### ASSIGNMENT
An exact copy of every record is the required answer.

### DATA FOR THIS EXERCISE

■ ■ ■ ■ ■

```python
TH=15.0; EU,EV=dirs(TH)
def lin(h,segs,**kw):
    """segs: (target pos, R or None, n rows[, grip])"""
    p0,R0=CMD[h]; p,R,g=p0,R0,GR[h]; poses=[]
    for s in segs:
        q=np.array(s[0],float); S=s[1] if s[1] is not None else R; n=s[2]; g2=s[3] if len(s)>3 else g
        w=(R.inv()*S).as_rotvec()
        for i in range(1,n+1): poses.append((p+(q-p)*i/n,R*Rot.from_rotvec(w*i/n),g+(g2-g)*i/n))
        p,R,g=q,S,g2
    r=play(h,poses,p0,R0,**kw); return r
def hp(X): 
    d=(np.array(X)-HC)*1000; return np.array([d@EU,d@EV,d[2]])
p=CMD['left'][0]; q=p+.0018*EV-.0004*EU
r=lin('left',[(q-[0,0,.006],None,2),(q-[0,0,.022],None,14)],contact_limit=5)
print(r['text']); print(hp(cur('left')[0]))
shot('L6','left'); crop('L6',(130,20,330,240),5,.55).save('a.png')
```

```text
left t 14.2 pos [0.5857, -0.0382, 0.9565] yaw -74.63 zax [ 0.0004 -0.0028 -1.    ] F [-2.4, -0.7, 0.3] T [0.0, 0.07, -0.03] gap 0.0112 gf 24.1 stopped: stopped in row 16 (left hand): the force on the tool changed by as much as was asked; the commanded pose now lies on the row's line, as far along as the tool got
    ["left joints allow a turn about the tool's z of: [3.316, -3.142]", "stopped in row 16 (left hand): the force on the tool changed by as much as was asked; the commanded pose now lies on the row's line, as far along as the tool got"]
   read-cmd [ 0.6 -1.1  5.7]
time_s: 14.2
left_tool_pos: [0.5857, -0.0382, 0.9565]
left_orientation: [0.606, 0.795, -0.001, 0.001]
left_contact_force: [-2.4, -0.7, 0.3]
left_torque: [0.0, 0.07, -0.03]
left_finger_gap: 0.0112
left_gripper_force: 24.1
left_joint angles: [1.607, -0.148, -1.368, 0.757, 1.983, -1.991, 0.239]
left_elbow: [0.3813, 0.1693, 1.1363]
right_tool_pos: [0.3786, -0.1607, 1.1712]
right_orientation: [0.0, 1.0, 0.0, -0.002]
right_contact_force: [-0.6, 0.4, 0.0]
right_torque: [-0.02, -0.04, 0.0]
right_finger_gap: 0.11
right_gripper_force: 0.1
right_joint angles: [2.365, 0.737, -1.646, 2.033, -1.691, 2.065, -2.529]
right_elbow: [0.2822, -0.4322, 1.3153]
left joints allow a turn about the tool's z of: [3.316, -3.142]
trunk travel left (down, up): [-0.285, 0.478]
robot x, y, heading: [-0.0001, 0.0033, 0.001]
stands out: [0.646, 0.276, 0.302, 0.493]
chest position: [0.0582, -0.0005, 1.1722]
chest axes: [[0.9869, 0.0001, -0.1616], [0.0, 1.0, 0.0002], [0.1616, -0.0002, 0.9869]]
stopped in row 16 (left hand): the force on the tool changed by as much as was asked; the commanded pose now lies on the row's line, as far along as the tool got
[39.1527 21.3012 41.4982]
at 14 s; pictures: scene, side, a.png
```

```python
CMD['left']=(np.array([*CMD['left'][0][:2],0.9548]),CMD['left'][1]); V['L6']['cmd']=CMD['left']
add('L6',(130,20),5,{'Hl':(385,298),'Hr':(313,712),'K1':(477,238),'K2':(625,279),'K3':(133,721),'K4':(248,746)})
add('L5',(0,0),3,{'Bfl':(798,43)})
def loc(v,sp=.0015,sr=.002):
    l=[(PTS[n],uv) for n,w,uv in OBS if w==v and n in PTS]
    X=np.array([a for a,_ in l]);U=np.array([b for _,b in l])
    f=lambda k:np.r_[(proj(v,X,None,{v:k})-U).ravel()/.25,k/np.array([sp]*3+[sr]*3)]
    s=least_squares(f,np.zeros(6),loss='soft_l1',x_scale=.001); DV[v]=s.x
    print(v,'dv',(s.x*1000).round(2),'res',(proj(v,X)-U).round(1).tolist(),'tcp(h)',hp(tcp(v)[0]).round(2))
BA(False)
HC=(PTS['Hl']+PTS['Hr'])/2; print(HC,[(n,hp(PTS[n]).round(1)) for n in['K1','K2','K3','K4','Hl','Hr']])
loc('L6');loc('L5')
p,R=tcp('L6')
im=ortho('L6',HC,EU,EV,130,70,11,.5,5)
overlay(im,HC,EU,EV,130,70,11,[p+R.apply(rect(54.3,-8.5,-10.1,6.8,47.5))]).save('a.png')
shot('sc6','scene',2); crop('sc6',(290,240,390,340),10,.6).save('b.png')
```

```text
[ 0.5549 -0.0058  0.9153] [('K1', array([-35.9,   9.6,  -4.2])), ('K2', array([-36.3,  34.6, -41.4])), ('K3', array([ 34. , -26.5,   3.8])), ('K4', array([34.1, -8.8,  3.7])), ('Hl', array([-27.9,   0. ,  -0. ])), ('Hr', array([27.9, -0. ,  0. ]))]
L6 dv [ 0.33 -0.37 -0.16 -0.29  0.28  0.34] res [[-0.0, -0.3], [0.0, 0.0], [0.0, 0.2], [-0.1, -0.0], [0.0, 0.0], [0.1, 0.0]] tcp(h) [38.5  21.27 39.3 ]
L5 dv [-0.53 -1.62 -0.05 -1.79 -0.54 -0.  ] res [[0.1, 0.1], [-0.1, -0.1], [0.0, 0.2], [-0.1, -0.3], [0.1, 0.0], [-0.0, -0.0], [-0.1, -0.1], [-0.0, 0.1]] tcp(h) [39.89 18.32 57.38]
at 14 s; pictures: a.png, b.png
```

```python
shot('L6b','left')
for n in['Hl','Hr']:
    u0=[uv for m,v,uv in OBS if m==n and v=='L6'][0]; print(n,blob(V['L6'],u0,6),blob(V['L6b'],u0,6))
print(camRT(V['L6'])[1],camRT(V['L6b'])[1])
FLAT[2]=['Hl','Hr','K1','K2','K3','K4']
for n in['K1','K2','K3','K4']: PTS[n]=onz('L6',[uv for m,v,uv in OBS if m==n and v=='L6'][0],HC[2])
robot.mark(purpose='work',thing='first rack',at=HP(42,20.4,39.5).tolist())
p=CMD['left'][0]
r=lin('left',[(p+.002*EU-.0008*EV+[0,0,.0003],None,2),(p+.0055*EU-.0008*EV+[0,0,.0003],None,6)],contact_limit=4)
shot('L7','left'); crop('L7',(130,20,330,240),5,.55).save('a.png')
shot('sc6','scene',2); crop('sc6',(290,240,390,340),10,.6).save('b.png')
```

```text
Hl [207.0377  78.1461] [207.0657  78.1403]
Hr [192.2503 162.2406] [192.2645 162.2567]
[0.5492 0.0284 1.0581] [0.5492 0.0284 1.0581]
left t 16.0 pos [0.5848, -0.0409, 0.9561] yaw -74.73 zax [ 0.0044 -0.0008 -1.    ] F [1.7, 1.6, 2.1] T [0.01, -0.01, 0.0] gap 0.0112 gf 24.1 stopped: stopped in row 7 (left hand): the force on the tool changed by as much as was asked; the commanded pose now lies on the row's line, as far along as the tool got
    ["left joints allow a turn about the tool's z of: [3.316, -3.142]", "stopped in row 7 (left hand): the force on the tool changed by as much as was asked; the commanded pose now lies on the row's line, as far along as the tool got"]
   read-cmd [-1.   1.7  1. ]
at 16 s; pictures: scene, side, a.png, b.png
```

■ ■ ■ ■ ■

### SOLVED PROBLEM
```python
TH=15.0; EU,EV=dirs(TH)
def lin(h,segs,**kw):
    """segs: (target pos, R or None, n rows[, grip])"""
    p0,R0=CMD[h]; p,R,g=p0,R0,GR[h]; poses=[]
    for s in segs:
        q=np.array(s[0],float); S=s[1] if s[1] is not None else R; n=s[2]; g2=s[3] if len(s)>3 else g
        w=(R.inv()*S).as_rotvec()
        for i in range(1,n+1): poses.append((p+(q-p)*i/n,R*Rot.from_rotvec(w*i/n),g+(g2-g)*i/n))
        p,R,g=q,S,g2
    r=play(h,poses,p0,R0,**kw); return r
def hp(X): 
    d=(np.array(X)-HC)*1000; return np.array([d@EU,d@EV,d[2]])
p=CMD['left'][0]; q=p+.0018*EV-.0004*EU
r=lin('left',[(q-[0,0,.006],None,2),(q-[0,0,.022],None,14)],contact_limit=5)
print(r['text']); print(hp(cur('left')[0]))
shot('L6','left'); crop('L6',(130,20,330,240),5,.55).save('a.png')
```

```text
left t 14.2 pos [0.5857, -0.0382, 0.9565] yaw -74.63 zax [ 0.0004 -0.0028 -1.    ] F [-2.4, -0.7, 0.3] T [0.0, 0.07, -0.03] gap 0.0112 gf 24.1 stopped: stopped in row 16 (left hand): the force on the tool changed by as much as was asked; the commanded pose now lies on the row's line, as far along as the tool got
    ["left joints allow a turn about the tool's z of: [3.316, -3.142]", "stopped in row 16 (left hand): the force on the tool changed by as much as was asked; the commanded pose now lies on the row's line, as far along as the tool got"]
   read-cmd [ 0.6 -1.1  5.7]
time_s: 14.2
left_tool_pos: [0.5857, -0.0382, 0.9565]
left_orientation: [0.606, 0.795, -0.001, 0.001]
left_contact_force: [-2.4, -0.7, 0.3]
left_torque: [0.0, 0.07, -0.03]
left_finger_gap: 0.0112
left_gripper_force: 24.1
left_joint angles: [1.607, -0.148, -1.368, 0.757, 1.983, -1.991, 0.239]
left_elbow: [0.3813, 0.1693, 1.1363]
right_tool_pos: [0.3786, -0.1607, 1.1712]
right_orientation: [0.0, 1.0, 0.0, -0.002]
right_contact_force: [-0.6, 0.4, 0.0]
right_torque: [-0.02, -0.04, 0.0]
right_finger_gap: 0.11
right_gripper_force: 0.1
right_joint angles: [2.365, 0.737, -1.646, 2.033, -1.691, 2.065, -2.529]
right_elbow: [0.2822, -0.4322, 1.3153]
left joints allow a turn about the tool's z of: [3.316, -3.142]
trunk travel left (down, up): [-0.285, 0.478]
robot x, y, heading: [-0.0001, 0.0033, 0.001]
stands out: [0.646, 0.276, 0.302, 0.493]
chest position: [0.0582, -0.0005, 1.1722]
chest axes: [[0.9869, 0.0001, -0.1616], [0.0, 1.0, 0.0002], [0.1616, -0.0002, 0.9869]]
stopped in row 16 (left hand): the force on the tool changed by as much as was asked; the commanded pose now lies on the row's line, as far along as the tool got
[39.1527 21.3012 41.4982]
at 14 s; pictures: scene, side, a.png
```

```python
CMD['left']=(np.array([*CMD['left'][0][:2],0.9548]),CMD['left'][1]); V['L6']['cmd']=CMD['left']
add('L6',(130,20),5,{'Hl':(385,298),'Hr':(313,712),'K1':(477,238),'K2':(625,279),'K3':(133,721),'K4':(248,746)})
add('L5',(0,0),3,{'Bfl':(798,43)})
def loc(v,sp=.0015,sr=.002):
    l=[(PTS[n],uv) for n,w,uv in OBS if w==v and n in PTS]
    X=np.array([a for a,_ in l]);U=np.array([b for _,b in l])
    f=lambda k:np.r_[(proj(v,X,None,{v:k})-U).ravel()/.25,k/np.array([sp]*3+[sr]*3)]
    s=least_squares(f,np.zeros(6),loss='soft_l1',x_scale=.001); DV[v]=s.x
    print(v,'dv',(s.x*1000).round(2),'res',(proj(v,X)-U).round(1).tolist(),'tcp(h)',hp(tcp(v)[0]).round(2))
BA(False)
HC=(PTS['Hl']+PTS['Hr'])/2; print(HC,[(n,hp(PTS[n]).round(1)) for n in['K1','K2','K3','K4','Hl','Hr']])
loc('L6');loc('L5')
p,R=tcp('L6')
im=ortho('L6',HC,EU,EV,130,70,11,.5,5)
overlay(im,HC,EU,EV,130,70,11,[p+R.apply(rect(54.3,-8.5,-10.1,6.8,47.5))]).save('a.png')
shot('sc6','scene',2); crop('sc6',(290,240,390,340),10,.6).save('b.png')
```

```text
[ 0.5549 -0.0058  0.9153] [('K1', array([-35.9,   9.6,  -4.2])), ('K2', array([-36.3,  34.6, -41.4])), ('K3', array([ 34. , -26.5,   3.8])), ('K4', array([34.1, -8.8,  3.7])), ('Hl', array([-27.9,   0. ,  -0. ])), ('Hr', array([27.9, -0. ,  0. ]))]
L6 dv [ 0.33 -0.37 -0.16 -0.29  0.28  0.34] res [[-0.0, -0.3], [0.0, 0.0], [0.0, 0.2], [-0.1, -0.0], [0.0, 0.0], [0.1, 0.0]] tcp(h) [38.5  21.27 39.3 ]
L5 dv [-0.53 -1.62 -0.05 -1.79 -0.54 -0.  ] res [[0.1, 0.1], [-0.1, -0.1], [0.0, 0.2], [-0.1, -0.3], [0.1, 0.0], [-0.0, -0.0], [-0.1, -0.1], [-0.0, 0.1]] tcp(h) [39.89 18.32 57.38]
at 14 s; pictures: a.png, b.png
```

```python
shot('L6b','left')
for n in['Hl','Hr']:
    u0=[uv for m,v,uv in OBS if m==n and v=='L6'][0]; print(n,blob(V['L6'],u0,6),blob(V['L6b'],u0,6))
print(camRT(V['L6'])[1],camRT(V['L6b'])[1])
FLAT[2]=['Hl','Hr','K1','K2','K3','K4']
for n in['K1','K2','K3','K4']: PTS[n]=onz('L6',[uv for m,v,uv in OBS if m==n and v=='L6'][0],HC[2])
robot.mark(purpose='work',thing='first rack',at=HP(42,20.4,39.5).tolist())
p=CMD['left'][0]
r=lin('left',[(p+.002*EU-.0008*EV+[0,0,.0003],None,2),(p+.0055*EU-.0008*EV+[0,0,.0003],None,6)],contact_limit=4)
shot('L7','left'); crop('L7',(130,20,330,240),5,.55).save('a.png')
shot('sc6','scene',2); crop('sc6',(290,240,390,340),10,.6).save('b.png')
```

```text
Hl [207.0377  78.1461] [207.0657  78.1403]
Hr [192.2503 162.2406] [192.2645 162.2567]
[0.5492 0.0284 1.0581] [0.5492 0.0284 1.0581]
left t 16.0 pos [0.5848, -0.0409, 0.9561] yaw -74.73 zax [ 0.0044 -0.0008 -1.    ] F [1.7, 1.6, 2.1] T [0.01, -0.01, 0.0] gap 0.0112 gf 24.1 stopped: stopped in row 7 (left hand): the force on the tool changed by as much as was asked; the commanded pose now lies on the row's line, as far along as the tool got
    ["left joints allow a turn about the tool's z of: [3.316, -3.142]", "stopped in row 7 (left hand): the force on the tool changed by as much as was asked; the commanded pose now lies on the row's line, as far along as the tool got"]
   read-cmd [-1.   1.7  1. ]
at 16 s; pictures: scene, side, a.png, b.png
```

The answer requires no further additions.